L’istituto giuridico ritenuto estraneo ai nostri principi ordinamentali è costituito dai punitive damages (tipico degli ordinamenti anglosassoni) e prevede la possibilità di ottenere una condanna del responsabile di un illecito civile (tipicamente aquiliano) a favore del danneggiato per un importo di denaro superiore (talvolta di molto superiore) rispetto al danno da quest’ultimo patito se fosse quantificato con il principio compensativo (tanto hai perso, tanto deve esserti ritornato).
Si è detto che le Sezioni Unite civili della Suprema Corte riconoscevano per la prima volta il risarcimento punitivo con una apertura assolutamente innovativa dell’ordinamento italiano a tale istituto. Ed è un dato di fatto che le SS.UU. abbiano voluto imprimere un senso innovativo alla loro decisione se si parte dal presupposto che il caso di specie non offriva concreti argomenti a favore del risarcimento sanzionatorio alla luce del fatto che a fronte della dimostrazione di un possibile danno ben maggiore l’oggetto dell’accordo transattivo si fermava attorno al milione di dollari (per l’analisi del fatto concreto si rimanda alla sentenza).
Quindi, oggetto della sentenza straniera delibata in Italia era un ammontare che non aveva i caratteri della ”punizione”, come afferma la stessa Corte: “Pertanto a poco vale addurre che inizialmente il difensore del motociclista aveva testimoniato avanti la giuria della Florida che il valore della domanda oscillava dai 10 ai 30 milioni di dollari. Proprio questa prospettiva, che avrebbe potuto essere grossolanamente sanzionatoria e abnorme, risulta abbandonata dal ridimensionamento della transazione ben sotto i limiti della sola componente patrimoniale del risarcimento richiesto.
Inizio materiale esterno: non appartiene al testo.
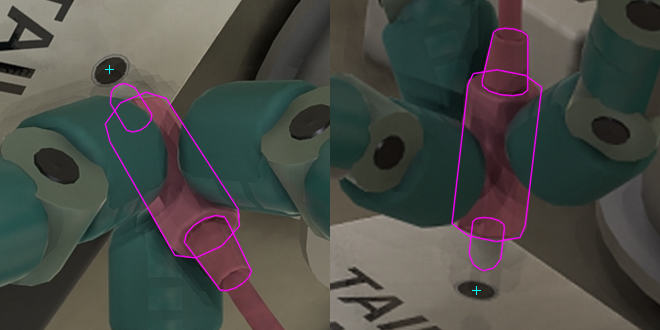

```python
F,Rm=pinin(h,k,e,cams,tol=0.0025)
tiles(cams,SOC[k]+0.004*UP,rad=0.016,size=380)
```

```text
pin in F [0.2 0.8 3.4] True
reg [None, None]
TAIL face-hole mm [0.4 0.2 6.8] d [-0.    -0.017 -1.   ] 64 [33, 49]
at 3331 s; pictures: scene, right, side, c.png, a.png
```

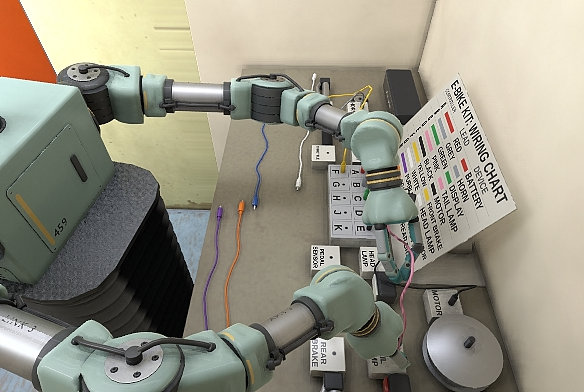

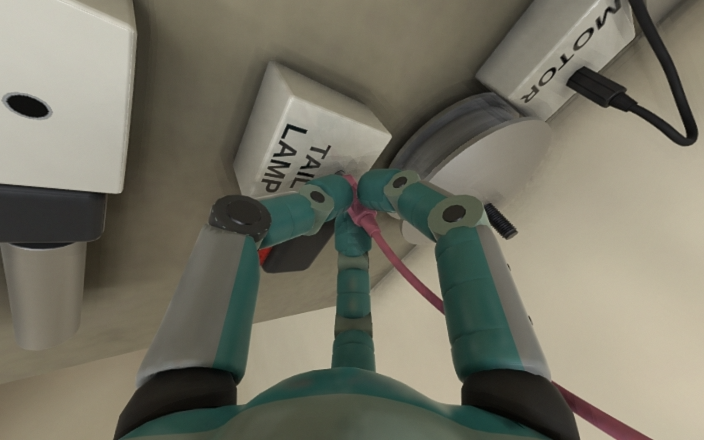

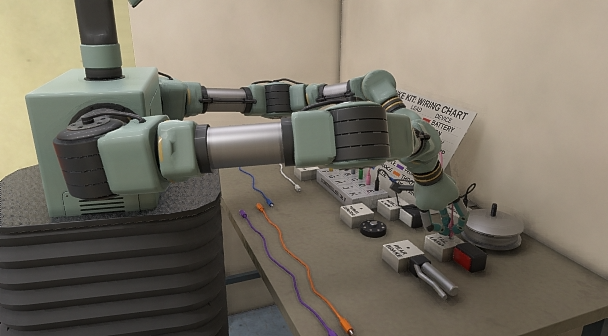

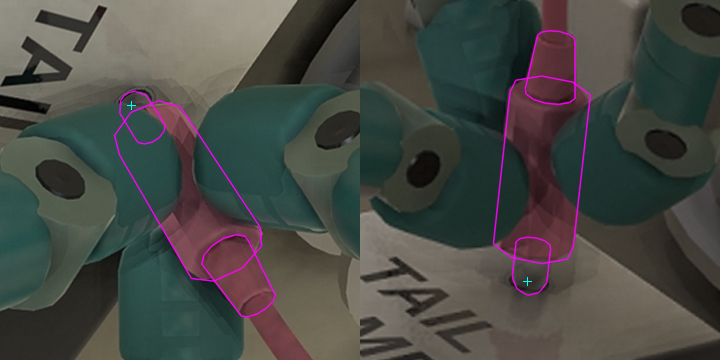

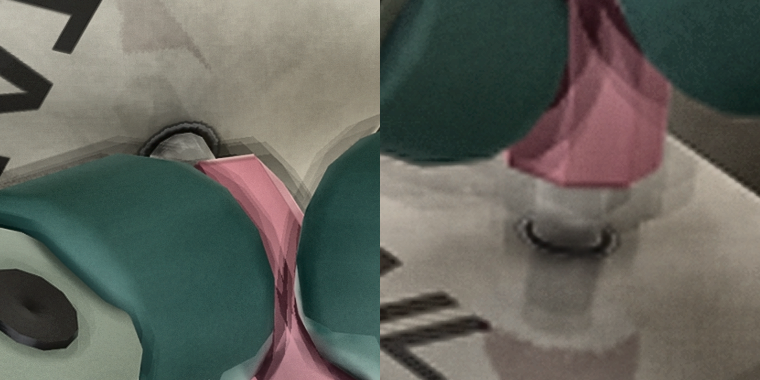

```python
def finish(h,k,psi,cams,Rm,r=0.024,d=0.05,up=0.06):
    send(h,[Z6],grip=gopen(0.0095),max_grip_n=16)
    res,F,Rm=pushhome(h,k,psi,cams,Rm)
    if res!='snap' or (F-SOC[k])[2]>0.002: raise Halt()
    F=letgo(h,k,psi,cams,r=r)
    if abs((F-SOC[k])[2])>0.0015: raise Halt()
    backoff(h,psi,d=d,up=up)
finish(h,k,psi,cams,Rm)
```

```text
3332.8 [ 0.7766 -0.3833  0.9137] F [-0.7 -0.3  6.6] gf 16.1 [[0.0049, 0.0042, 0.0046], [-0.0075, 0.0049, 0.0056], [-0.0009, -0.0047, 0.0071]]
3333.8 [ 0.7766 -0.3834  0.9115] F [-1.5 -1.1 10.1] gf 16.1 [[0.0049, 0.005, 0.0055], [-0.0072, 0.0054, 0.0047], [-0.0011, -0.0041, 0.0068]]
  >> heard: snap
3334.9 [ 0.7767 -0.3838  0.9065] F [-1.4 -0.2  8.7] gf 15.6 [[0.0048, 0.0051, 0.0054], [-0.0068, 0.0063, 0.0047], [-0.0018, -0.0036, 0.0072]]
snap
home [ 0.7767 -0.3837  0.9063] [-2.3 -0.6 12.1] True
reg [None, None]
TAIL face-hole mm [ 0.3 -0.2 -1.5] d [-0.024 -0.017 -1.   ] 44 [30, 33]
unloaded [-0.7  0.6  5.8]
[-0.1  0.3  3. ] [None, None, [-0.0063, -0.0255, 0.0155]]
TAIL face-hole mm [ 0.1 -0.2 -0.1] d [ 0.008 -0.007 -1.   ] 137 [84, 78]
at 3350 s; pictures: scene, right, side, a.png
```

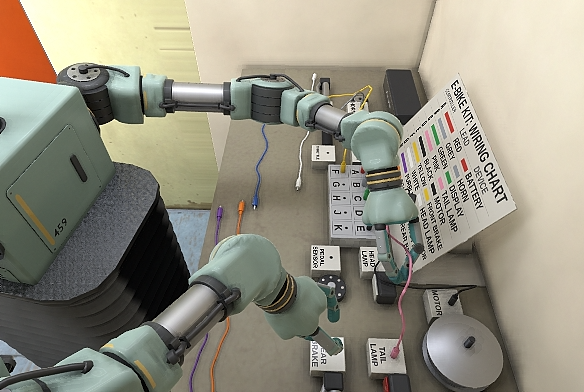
Ne discende che non v'è alcun modo per ipotizzare il carattere "punitivo" della condanna pronunciata, carattere che comunque non si può presumere sol perché manchi nella sentenza, o meglio nella transazione recepita dal giudice americano, una chiara distinzione delle componenti del danno” .
La sentenza è interessante proprio per questo. Perché le SS.UU. hanno voluto ugualmente avvisare che il concetto di danno punitivo, al di la del caso concreto affrontato, non è affatto una novità per l’ordinamento italiano di cui è il caso cominciare a considerarlo parte integrante.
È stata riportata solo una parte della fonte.